Common Labeling Issue Creates Minor Setback for Spectrum Pharmaceuticals (Nasdaq: SPPI) Print E-mail
By Justin M. Hall   
Monday, 06 July 2009 07:25
Yesterday, Spectrum Pharmaceuticals (Nasdaq: SPPI) announced receipt of a Complete Response Letter (CRL) for Zevalin from the FDA.  SPPI submitted a supplemental Biologics License Application (sBLA) earlier this year for the use of Zevalin as a first-line consolidation therapy for the treatment of non-Hodgkin’s lymphoma (NHL).  Zevalin is currently approved by the FDA for refractory NHL.

SPPI indicated in their press release that regulators have requested data from the Phase 3 FIT study to support the proposed labeling for Zevalin.

Although this request will postpone Zevalin’s approval, this is a relatively minor setback.  Labeling issues periodically trigger CRLs.  Typically, this is an easy fix.  In most circumstances, labeling issues are often last-call before final approval.

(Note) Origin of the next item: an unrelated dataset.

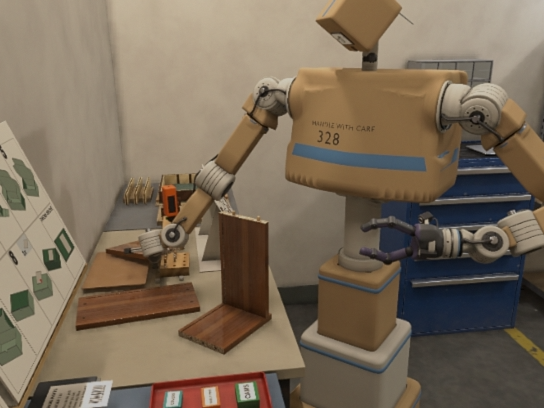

The key is a timely response.  In their release, SPPI indicated that they intend to submit a response or provide the data requested to regulators this Wednesday, July 8.

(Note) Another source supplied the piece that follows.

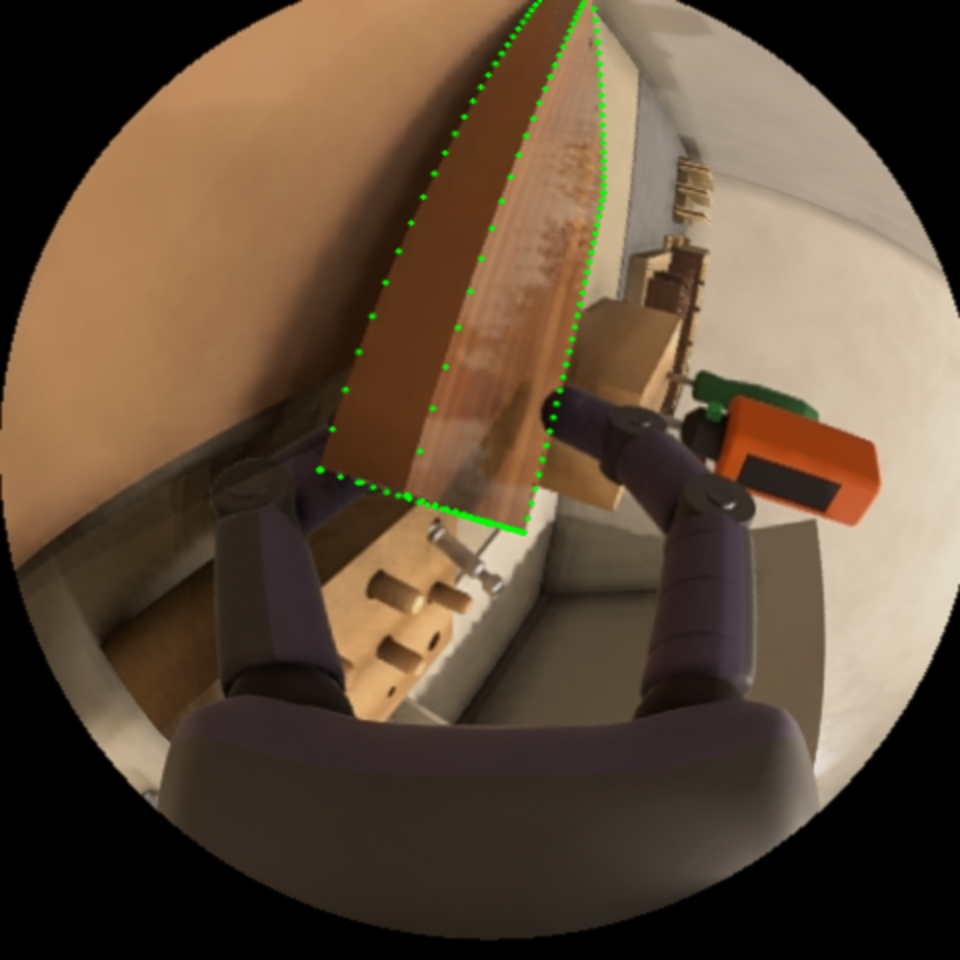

SPPI’s response to the CRL will be filed as a resubmission of the Zevalin sBLA.  There are two types of resubmissions, Class 1 and Class 2.  Length of review for the resubmitted application depends on how the FDA classifies the resubmission, which is based on applicant’s response to the CRL.  Class 1 resubmissions are generally reviewed and decided within 60 to 90 days.  A Class 2 submission will usually take regulators six months or longer to review. 

The underlying issue that triggered the CRL involves labeling.  Responses to labeling issues are almost always accepted as Class 1 resubmissions.  Therefore, regulators are likely to accept the Zevalin resubmission as a Class 1 resubmission.


Yes.  Some say a better question might be: "When will Zevalin be approved?"  Assuming, SPPI submits a response for the CRL on Wednesday, July 8, and it is accepted as a Class 1 resubmission, then the FDA could render a decision on Zevalin within the next 90 days. 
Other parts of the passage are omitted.